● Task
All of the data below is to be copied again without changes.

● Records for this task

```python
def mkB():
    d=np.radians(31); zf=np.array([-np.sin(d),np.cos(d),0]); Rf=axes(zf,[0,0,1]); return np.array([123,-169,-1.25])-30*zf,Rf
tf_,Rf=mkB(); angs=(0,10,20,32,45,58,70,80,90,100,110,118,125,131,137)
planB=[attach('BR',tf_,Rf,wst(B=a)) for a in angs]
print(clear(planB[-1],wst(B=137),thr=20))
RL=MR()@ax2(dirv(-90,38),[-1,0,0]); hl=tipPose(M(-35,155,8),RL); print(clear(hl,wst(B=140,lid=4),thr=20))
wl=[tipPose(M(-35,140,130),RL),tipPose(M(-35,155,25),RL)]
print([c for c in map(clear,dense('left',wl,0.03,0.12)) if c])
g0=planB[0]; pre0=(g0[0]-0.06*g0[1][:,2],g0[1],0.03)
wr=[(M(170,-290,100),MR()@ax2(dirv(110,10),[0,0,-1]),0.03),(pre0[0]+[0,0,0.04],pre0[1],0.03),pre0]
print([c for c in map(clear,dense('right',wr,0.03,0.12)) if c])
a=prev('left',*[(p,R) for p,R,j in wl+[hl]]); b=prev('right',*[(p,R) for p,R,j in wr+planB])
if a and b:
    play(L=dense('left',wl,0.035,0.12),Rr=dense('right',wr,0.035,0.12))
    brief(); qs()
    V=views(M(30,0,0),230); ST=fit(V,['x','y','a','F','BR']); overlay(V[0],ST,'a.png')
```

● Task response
```python
def mkB():
    d=np.radians(31); zf=np.array([-np.sin(d),np.cos(d),0]); Rf=axes(zf,[0,0,1]); return np.array([123,-169,-1.25])-30*zf,Rf
tf_,Rf=mkB(); angs=(0,10,20,32,45,58,70,80,90,100,110,118,125,131,137)
planB=[attach('BR',tf_,Rf,wst(B=a)) for a in angs]
print(clear(planB[-1],wst(B=137),thr=20))
RL=MR()@ax2(dirv(-90,38),[-1,0,0]); hl=tipPose(M(-35,155,8),RL); print(clear(hl,wst(B=140,lid=4),thr=20))
wl=[tipPose(M(-35,140,130),RL),tipPose(M(-35,155,25),RL)]
print([c for c in map(clear,dense('left',wl,0.03,0.12)) if c])
g0=planB[0]; pre0=(g0[0]-0.06*g0[1][:,2],g0[1],0.03)
wr=[(M(170,-290,100),MR()@ax2(dirv(110,10),[0,0,-1]),0.03),(pre0[0]+[0,0,0.04],pre0[1],0.03),pre0]
print([c for c in map(clear,dense('right',wr,0.03,0.12)) if c])
a=prev('left',*[(p,R) for p,R,j in wl+[hl]]); b=prev('right',*[(p,R) for p,R,j in wr+planB])
if a and b:
    play(L=dense('left',wl,0.035,0.12),Rr=dense('right',wr,0.035,0.12))
    brief(); qs()
    V=views(M(30,0,0),230); ST=fit(V,['x','y','a','F','BR']); overlay(V[0],ST,'a.png')
```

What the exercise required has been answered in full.